Wilfried Israel, a representative of the Jewish Agency who was sent from London to Portugal and Spain to arrange for the transfer of several hundred Jewish refugees from those countries to Palestine, was among the passengers who perished on the British transport plane shot down by Nazi aircraft over the Bay of Biscay en route from Lisbon to England, it was learned here today.
The young envoy of the Jewish Agency was returning to London after having completed his mission in Spain where he spent several weeks supervising the distribution of Palestine immigration certificates to Jewish refugees who succeeded in escaping from France.

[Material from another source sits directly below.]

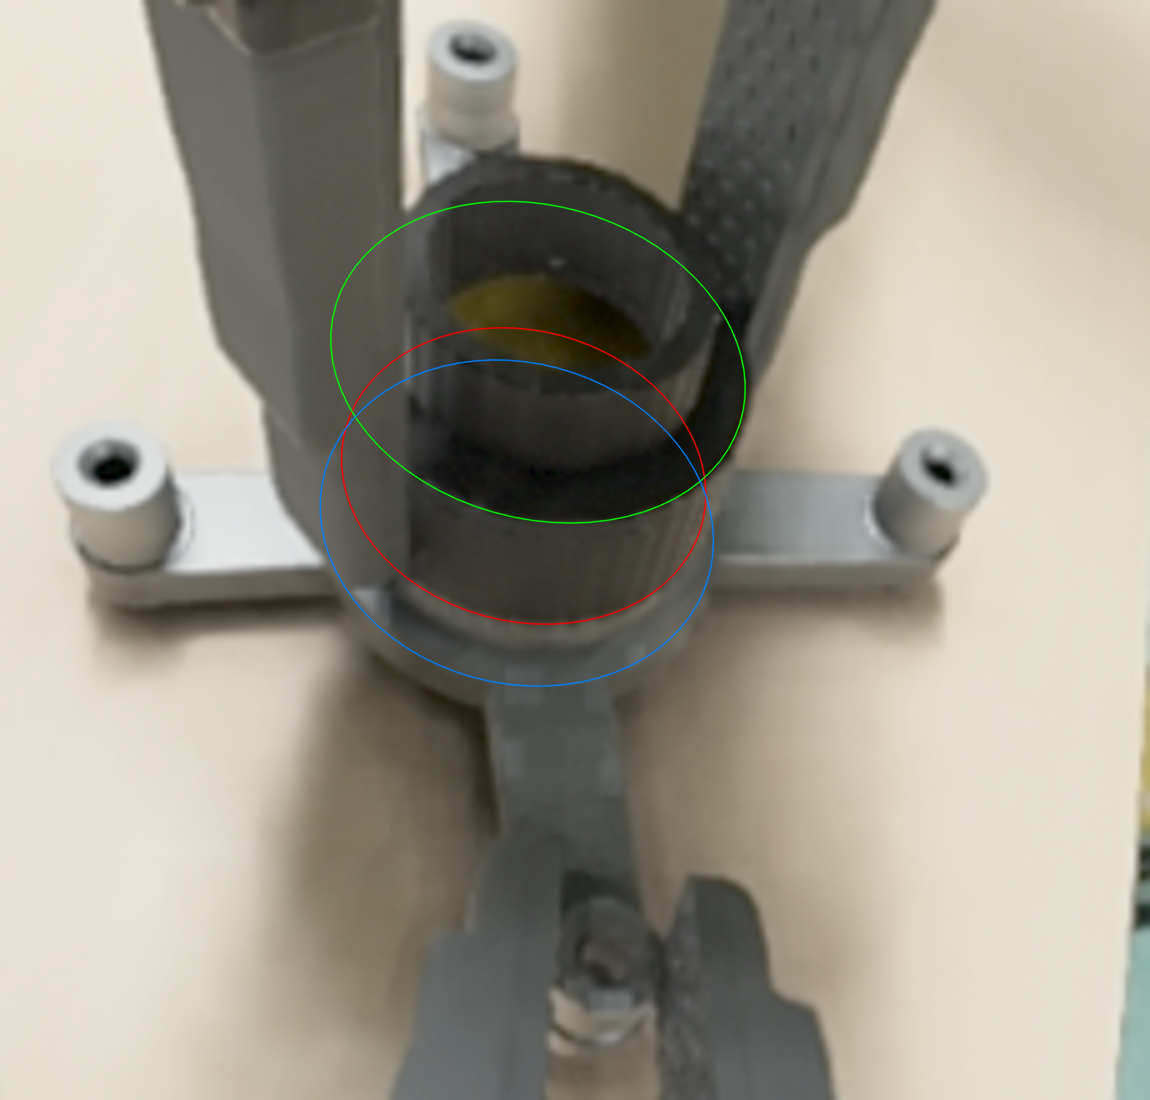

A British subject by birth, Wilfried Israel lived most of his life in Berlin where his father founded one of the largest department stores in Germany. He was active in the work of helping German Jews emigrate from Nazi Germany to Palestine and other countries, and after the Nazis “Aryanaized” his firm in Berlin, he moved to London where he continued to be active in helping Jews flee Nazi Europe. He was a member of the board of the Jewish Colonization Association. Though a non-Zionist, he devoted much time to problems dealing with the settlement of Jews in Palestine and was chosen by the Jewish Agency as its representative to cooperate with the Hias-Ica Emigration Association in arranging shipping facilities in Lisbon for the transportation to Palestine of Jewish refugees from Spain by way of the Belgian Congo.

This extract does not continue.